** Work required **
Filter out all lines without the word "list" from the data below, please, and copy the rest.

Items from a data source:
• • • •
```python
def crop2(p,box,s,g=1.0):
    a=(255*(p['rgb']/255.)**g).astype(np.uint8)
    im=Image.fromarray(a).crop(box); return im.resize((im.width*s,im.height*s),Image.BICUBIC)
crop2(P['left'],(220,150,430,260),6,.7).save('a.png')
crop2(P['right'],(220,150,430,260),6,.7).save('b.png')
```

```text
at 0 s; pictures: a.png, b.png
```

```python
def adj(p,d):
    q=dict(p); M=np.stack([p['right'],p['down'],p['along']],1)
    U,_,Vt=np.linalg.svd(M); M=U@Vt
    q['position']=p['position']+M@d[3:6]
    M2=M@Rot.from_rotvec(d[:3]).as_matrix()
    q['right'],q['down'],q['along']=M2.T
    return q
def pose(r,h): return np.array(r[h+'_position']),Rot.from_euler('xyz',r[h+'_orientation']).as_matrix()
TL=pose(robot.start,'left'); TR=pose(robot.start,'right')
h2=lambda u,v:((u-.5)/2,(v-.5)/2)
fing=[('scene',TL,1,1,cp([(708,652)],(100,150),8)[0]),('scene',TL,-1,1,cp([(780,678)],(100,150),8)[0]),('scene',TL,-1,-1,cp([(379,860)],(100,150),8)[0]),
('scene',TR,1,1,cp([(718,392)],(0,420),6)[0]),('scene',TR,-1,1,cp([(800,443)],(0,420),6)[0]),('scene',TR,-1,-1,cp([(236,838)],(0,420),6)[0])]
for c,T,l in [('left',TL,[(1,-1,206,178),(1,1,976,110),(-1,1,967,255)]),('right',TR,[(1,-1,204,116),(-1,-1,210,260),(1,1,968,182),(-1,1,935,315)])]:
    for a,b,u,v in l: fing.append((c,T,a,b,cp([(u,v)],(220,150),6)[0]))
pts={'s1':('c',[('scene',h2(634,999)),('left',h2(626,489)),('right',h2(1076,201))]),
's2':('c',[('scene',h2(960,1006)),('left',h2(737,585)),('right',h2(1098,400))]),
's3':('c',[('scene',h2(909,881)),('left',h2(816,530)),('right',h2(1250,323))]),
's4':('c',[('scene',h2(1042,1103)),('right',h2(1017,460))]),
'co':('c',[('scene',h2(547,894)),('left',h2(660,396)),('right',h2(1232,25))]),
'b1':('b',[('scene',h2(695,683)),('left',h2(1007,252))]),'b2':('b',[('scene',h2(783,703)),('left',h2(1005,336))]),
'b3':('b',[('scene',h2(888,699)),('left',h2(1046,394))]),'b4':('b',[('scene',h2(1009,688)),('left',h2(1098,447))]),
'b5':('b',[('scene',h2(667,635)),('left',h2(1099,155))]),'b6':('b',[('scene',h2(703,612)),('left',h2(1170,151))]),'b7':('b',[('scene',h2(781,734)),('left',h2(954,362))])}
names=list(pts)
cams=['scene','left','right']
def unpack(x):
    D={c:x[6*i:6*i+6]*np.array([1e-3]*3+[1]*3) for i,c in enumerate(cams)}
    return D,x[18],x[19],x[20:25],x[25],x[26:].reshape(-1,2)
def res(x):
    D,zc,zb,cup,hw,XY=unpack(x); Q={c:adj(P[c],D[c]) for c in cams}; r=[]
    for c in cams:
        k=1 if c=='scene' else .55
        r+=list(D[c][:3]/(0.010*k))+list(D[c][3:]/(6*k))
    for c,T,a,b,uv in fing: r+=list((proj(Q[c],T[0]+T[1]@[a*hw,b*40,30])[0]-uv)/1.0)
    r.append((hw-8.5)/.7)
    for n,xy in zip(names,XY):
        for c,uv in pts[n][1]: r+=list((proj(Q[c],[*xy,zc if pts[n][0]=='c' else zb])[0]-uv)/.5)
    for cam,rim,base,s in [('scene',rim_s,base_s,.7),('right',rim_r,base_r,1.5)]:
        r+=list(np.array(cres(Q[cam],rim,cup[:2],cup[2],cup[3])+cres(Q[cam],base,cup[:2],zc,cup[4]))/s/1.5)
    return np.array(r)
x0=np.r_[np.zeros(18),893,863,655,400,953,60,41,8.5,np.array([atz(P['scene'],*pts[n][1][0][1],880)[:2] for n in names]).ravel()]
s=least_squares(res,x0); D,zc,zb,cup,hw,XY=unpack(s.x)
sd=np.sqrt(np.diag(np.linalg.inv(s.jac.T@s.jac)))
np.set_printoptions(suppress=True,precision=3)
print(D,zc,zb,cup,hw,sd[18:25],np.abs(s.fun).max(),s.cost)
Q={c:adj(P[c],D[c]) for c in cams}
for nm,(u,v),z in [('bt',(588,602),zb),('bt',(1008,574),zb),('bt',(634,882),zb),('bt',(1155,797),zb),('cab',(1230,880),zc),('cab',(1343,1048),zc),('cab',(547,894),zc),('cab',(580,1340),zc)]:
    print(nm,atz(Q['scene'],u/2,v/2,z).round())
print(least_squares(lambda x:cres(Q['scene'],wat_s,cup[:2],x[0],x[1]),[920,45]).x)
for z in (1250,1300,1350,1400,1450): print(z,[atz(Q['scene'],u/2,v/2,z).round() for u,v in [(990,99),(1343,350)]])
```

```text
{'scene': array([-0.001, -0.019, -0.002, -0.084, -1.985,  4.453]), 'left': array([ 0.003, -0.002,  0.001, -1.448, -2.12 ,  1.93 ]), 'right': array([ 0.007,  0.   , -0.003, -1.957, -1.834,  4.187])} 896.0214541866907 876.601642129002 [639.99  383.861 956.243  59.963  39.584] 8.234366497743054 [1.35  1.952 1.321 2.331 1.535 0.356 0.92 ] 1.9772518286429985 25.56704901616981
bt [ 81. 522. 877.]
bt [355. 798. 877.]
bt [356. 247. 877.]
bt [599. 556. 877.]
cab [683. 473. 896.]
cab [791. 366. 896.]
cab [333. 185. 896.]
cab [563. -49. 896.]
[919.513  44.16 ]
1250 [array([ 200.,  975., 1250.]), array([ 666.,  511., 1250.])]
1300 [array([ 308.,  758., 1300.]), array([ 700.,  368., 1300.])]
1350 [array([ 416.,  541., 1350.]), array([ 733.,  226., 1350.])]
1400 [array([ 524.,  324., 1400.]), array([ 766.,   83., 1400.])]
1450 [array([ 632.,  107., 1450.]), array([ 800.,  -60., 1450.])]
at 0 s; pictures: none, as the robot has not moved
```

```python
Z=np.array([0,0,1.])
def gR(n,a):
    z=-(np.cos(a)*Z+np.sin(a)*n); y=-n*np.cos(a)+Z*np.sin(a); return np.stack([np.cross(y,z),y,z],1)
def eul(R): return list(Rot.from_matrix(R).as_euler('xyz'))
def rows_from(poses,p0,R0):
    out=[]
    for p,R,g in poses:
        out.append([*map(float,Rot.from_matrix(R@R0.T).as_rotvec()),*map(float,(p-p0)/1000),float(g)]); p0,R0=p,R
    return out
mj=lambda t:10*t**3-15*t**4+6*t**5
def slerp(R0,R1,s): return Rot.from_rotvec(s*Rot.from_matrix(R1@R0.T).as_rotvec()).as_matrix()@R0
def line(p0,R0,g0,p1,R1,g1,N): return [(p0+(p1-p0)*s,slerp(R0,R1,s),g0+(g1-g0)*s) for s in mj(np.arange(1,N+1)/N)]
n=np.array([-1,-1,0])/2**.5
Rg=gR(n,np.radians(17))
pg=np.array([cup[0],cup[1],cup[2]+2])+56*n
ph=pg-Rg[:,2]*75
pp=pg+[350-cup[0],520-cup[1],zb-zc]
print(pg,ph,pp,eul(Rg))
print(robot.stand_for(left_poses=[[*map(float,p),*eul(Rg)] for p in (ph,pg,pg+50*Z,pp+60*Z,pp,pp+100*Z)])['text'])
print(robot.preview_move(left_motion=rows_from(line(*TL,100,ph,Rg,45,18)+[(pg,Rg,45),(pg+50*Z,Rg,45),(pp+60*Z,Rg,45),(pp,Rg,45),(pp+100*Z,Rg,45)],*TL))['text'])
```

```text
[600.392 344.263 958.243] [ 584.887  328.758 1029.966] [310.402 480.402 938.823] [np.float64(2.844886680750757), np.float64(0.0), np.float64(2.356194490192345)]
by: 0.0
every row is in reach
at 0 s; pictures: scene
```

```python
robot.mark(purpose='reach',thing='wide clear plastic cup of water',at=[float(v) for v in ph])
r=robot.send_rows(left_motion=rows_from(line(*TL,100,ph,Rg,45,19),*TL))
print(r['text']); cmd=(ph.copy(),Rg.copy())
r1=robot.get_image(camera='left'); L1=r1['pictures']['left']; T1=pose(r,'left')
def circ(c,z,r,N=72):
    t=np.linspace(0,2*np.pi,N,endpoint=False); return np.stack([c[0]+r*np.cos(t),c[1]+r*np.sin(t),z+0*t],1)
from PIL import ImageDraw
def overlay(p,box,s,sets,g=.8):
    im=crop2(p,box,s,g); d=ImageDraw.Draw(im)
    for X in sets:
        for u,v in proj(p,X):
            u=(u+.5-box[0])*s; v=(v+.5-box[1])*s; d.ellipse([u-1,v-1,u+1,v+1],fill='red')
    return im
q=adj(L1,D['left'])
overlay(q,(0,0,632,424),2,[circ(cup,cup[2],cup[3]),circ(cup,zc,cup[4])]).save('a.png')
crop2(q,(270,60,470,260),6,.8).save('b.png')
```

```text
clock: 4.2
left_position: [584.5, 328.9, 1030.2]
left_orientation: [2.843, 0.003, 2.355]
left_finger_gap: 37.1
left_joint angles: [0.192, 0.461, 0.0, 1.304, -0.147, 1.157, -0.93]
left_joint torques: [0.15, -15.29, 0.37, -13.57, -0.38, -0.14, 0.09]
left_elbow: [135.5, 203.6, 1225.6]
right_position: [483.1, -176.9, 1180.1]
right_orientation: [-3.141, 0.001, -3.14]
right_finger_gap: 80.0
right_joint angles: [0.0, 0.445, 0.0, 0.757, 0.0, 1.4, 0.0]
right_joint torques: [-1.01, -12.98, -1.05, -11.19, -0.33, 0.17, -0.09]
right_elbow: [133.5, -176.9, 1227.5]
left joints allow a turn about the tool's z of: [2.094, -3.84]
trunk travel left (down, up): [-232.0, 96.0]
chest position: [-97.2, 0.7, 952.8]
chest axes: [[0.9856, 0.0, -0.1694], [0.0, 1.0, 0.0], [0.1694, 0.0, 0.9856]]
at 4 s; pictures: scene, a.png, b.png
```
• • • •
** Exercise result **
names=list(pts)
        r+=list(D[c][:3]/(0.010*k))+list(D[c][3:]/(6*k))
    for c,T,a,b,uv in fing: r+=list((proj(Q[c],T[0]+T[1]@[a*hw,b*40,30])[0]-uv)/1.0)
        for c,uv in pts[n][1]: r+=list((proj(Q[c],[*xy,zc if pts[n][0]=='c' else zb])[0]-uv)/.5)
        r+=list(np.array(cres(Q[cam],rim,cup[:2],cup[2],cup[3])+cres(Q[cam],base,cup[:2],zc,cup[4]))/s/1.5)
def eul(R): return list(Rot.from_matrix(R).as_euler('xyz'))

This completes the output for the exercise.